When the house wasn’t filled with his friends, Pilar and Wayne often went out by themselves for dinner and entertainment, most often at Charlie Morrison’s and Felix Young’s West Hollywood South American–styled Mocambo, where his favorite maroon leather banquette was always ready for him.109 One time the house reporter asked if he could take their picture together. It was before the divorce had been finalized. When he asked Wayne what the occasion was, he replied, “We’re celebrating the fact that it’s a great world!”
Late into the night, Wayne loved to snuggle with Pilar on the sofa, use his custom remote controls to lower the TV from the ceiling, snack on salami sandwiches Pilar would make, chain-smoke his beloved Camels (he went through four packs a day and did print and TV ads for the brand), and wa
tch TV shows or old movies until he fell asleep. On weekends, they would relocate to Wayne’s boat, The Nor’wester. It was a form of at-home happiness Wayne had never had before, and he cherished it, as well as Pilar for giving it to him.
But her friends cautioned he would never marry again. “Duke’s too much of a man’s man,” one friend told her. “He’s too fond of his freedom. He likes to carouse too much.” Another talked of how he had trouble playing the role of a husband. “When he takes off his clothes, he will throw his shirt and pants on a chair and his socks on the floor. He is constitutionally opposed to ashtrays. He hates [domestic] schedules. He likes to eat when he feels like it, drink when he wants to, and stay up until he can’t keep his eyes open any longer.” They slept in a specially made king-size bed to accommodate his size and both loved the luxury of the roominess. He always wore only bottoms at night.
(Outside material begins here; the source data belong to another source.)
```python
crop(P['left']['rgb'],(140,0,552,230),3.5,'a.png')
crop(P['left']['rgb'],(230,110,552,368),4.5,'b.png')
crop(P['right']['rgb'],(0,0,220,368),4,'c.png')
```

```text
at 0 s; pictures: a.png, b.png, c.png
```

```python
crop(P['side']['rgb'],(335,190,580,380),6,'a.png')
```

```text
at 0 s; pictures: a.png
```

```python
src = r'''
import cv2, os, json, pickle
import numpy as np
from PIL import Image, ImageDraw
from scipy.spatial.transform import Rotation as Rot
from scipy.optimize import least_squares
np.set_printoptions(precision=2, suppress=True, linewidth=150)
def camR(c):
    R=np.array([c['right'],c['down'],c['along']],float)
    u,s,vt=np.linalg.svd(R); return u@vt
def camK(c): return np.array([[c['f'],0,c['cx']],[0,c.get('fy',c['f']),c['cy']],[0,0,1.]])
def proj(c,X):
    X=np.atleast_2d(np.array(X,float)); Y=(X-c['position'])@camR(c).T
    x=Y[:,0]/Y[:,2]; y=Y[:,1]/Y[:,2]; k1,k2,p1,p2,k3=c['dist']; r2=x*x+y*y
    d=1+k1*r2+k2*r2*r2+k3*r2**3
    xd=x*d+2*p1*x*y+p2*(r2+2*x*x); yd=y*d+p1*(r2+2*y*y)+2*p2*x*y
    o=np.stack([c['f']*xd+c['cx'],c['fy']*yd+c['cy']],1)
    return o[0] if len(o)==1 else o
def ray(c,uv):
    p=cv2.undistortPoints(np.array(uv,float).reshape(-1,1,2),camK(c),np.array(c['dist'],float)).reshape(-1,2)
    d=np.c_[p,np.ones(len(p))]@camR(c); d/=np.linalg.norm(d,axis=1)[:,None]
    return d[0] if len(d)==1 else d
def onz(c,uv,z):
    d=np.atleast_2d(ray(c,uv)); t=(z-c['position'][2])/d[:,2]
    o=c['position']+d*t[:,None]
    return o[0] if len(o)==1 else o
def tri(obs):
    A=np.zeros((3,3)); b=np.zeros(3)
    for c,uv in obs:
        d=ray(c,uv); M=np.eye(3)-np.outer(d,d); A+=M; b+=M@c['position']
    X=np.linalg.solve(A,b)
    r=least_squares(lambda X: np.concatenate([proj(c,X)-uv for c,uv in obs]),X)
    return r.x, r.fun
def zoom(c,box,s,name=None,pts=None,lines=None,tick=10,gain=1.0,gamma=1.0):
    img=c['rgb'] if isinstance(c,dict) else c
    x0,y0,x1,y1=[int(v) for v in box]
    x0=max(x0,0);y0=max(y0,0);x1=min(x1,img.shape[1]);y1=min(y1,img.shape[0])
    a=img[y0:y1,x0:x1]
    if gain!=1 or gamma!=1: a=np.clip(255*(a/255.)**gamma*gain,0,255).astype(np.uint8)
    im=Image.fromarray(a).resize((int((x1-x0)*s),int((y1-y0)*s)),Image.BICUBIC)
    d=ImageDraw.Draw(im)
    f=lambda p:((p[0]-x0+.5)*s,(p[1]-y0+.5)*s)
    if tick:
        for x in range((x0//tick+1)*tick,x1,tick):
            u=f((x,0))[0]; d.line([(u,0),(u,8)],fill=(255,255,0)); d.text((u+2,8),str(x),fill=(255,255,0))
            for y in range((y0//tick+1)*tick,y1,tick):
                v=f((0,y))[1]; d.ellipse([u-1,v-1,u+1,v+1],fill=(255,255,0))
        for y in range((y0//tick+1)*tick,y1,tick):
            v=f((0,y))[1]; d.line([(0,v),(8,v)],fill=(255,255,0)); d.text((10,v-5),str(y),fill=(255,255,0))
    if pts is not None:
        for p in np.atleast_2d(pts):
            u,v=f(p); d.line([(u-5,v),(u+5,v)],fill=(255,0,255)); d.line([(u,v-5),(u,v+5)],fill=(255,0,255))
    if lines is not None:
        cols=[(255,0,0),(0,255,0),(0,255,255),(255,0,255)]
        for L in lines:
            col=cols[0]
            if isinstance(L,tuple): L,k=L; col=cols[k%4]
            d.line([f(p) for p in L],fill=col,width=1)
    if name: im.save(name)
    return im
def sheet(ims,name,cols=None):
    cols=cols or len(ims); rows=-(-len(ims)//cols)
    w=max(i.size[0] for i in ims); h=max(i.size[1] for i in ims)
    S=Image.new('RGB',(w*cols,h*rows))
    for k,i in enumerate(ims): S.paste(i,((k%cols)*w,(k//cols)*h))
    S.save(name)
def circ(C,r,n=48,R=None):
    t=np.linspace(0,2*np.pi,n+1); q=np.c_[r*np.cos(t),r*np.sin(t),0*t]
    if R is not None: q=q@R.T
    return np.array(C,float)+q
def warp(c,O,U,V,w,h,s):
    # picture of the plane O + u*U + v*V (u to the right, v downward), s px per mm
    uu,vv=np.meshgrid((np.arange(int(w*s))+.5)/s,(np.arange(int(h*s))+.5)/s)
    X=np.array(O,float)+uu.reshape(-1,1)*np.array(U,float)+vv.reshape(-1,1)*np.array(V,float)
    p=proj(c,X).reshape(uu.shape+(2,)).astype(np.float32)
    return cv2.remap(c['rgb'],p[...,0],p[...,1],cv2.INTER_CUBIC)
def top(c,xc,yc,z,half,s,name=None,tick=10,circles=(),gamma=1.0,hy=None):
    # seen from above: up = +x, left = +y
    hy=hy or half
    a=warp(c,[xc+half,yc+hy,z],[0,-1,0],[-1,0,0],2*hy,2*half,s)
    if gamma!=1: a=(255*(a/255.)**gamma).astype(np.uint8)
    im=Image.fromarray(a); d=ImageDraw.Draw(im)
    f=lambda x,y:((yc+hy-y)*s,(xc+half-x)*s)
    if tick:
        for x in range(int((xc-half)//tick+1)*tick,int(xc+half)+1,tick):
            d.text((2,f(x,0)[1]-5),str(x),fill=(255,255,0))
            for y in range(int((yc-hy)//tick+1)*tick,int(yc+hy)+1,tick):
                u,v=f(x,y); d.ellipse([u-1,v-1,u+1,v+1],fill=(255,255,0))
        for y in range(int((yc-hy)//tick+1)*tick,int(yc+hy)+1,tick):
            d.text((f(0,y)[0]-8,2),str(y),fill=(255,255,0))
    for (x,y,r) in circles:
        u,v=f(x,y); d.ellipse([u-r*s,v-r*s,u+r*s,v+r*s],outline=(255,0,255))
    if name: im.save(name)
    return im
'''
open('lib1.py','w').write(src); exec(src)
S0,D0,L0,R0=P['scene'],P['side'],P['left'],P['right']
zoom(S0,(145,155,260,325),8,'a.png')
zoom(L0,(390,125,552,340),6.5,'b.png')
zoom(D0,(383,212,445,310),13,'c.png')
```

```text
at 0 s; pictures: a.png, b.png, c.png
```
FOR THE LONGEST TIME, HOWARD Hughes had wanted Wayne to make a film about Genghis Khan. Two years earlier, Dick Powell, the former film juvenile who had grown up and into rough-and-tough guy roles and become a savvy producer, had been hired by Hughes to direct the film. Hughes, never a speedboat, was finally ready to make it, which meant everybody had to be ready.
Given the green light, Powell’s first choice to play the lead had been Marlon Brando, and when he told Hughes, he did not say no. As it turned out, Brando was under contract to Warner at the time, and they wouldn’t loan him out. Hughes was convinced he could get them to change their mind, no matter how much he had to pay. He hired British-born screenwriter Oscar Millard, who had relocated to Hollywood after World War II, to custom-fit a script for the actor. The screenwriter, however, ignored Hughes and wrote it his own way, without considering Brando at all. According to Millard, “I decided to write it in stylized, slightly archaic English, mindful of the fact that my story was nothing more than a tarted-up Western. I thought this would give it a certain cachet and I left no lily unpainted. It was a mistake I never repeated.”